New dementia predictors are over 80% accurate but is screening a good idea?

5 minute read


Biomarkers have been identified which can forecast trouble ahead. But Australian experts are divided.


Dementia can be accurately predicted nearly 15 years before diagnosis, UK researchers say.

And while Australian experts agree it is promising research, they are divided on the role it should play in screening and early detection.
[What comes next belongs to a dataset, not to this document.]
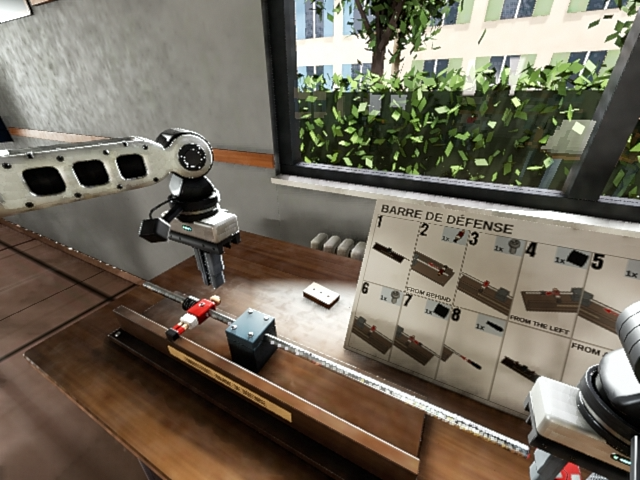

According to the researchers, who published their findings in Nature Ageing, there are four proteins present in unusually high levels in people who later go on to be diagnosed with all-cause dementia, vascular dementia, or Alzheimer’s disease (AD).

Using UK biobank data research, they examined blood samples from more than 52,000 adults without dementia that were collected and frozen between 2007 and 2010. These samples were analysed in 2021 and 2022 and included samples from the 1400 participants who had gone on to develop dementia.

The researchers are hoping to use their findings to develop a screening kit for use in the NHS which can identify high levels of these four proteins (GFAP, NEFL, GDF15 and LTBP2) to predict the development of dementia.

This protein profile, along with risk factors such as age, sex, education, and genetic susceptibility, allowed predictions to be made with an estimated 90% accuracy, they wrote.

Professor Ashley Bush, from the Department of Neuroscience and Psychiatry at the University of Melbourne, told TMR that disease-modifying interventions were most impactful when delivered at the first sign of dementia.

“[This] study gives us valuable information about plasma proteins and highlight in particular the value of GFAP elevation as a predictor of dementia,” said Professor Bush who is also Co-Director for Biomarker Development of The Australian Imaging, Biomarkers and Lifestyle Study of Ageing (AIBL).

“GFAP begins to elevate 10 years before the onset of the diagnosis, so this could be a very valuable blood test for detecting people whose brains are in trouble and might benefit from an early intervention.”

Acknowledging the fact that there was currently no cure for dementia, Professor Bush explained that the value of these tests was in secondary prevention.

“Secondary prevention is very valuable with such a costly set of diseases as the dementias. By the time a dementia is diagnosed, a lot of the brain damage is already irreversible,” he said.

Professor Bush also said that the identification of these four proteins was a rich resource for further research.

“GFAP elevation tells us that one of the protective cells in the brain, the astrocytes, are being activated early in the disease process. Beyond that, quite a few hypotheses can be set up to test based on the data provided,” he told TMR.

However, Professor Permidner Sachdev, clinical director of the Neuropsychiatric Institute and Prince of Wales Hospital, disagreed.

Professor Sachdev, co-director of the Centre for Healthy Brain Ageing, told TMR that while the figures sound impressive, at this stage he would not recommend the use of these markers to predict dementia risk.

Knowing that you have a higher risk of developing dementia through this screening is not helpful as there is no data to support earlier treatment, he said.

“I don’t think this is something to be translated into clinical practice at this stage. It’s promising research but the issue is what to do with this knowledge. This is unclear at this point,” he said.

“Where the field is at is that people with mild cognitive complaints or early deficits should present for clinical assessment of risk factors and we can advise from there.”

Professor Sachdev explained that the new drugs that were approved in the US and were currently being assessed for approval in Australia were intended for people with mild symptoms and who had undergone CSF screening and amyloid scans.

These treatments have not been tested on people who were asymptomatic and were not for use in people years prior to the development of amyloid. They also carried the risk of serious side effects, he said.

“And at what point are you going to start giving them anti-amyloid treatment?” he said.

“The threshold for treatment now is to be amyloid positive – what is the threshold using these genetic markers?”

He also raised issues of how many people would be screened, how often, and who would pay for it.

“We also don’t know at this point when these proteins start rising and what other factors affect this,” said Professor Sachdev.

“For example, what is the role of kidney disease or cardiac disease and how do they influence these markers? How does ethnicity affect this? This may work in a European population, but does it work in a Chinese population as well?

“If it were me, I would wait for some subjective decline in cognition or memory, especially if others are noticing it. Dementia doesn’t happen overnight and there is plenty of time to act, to be assessed, to put affairs in order and to take other measures in terms of your health and lifestyle.

“I don’t think it helps, it just causes extra anxiety and there’s no way forward. Prevention is for everybody, whether you have these genetic markers or not.”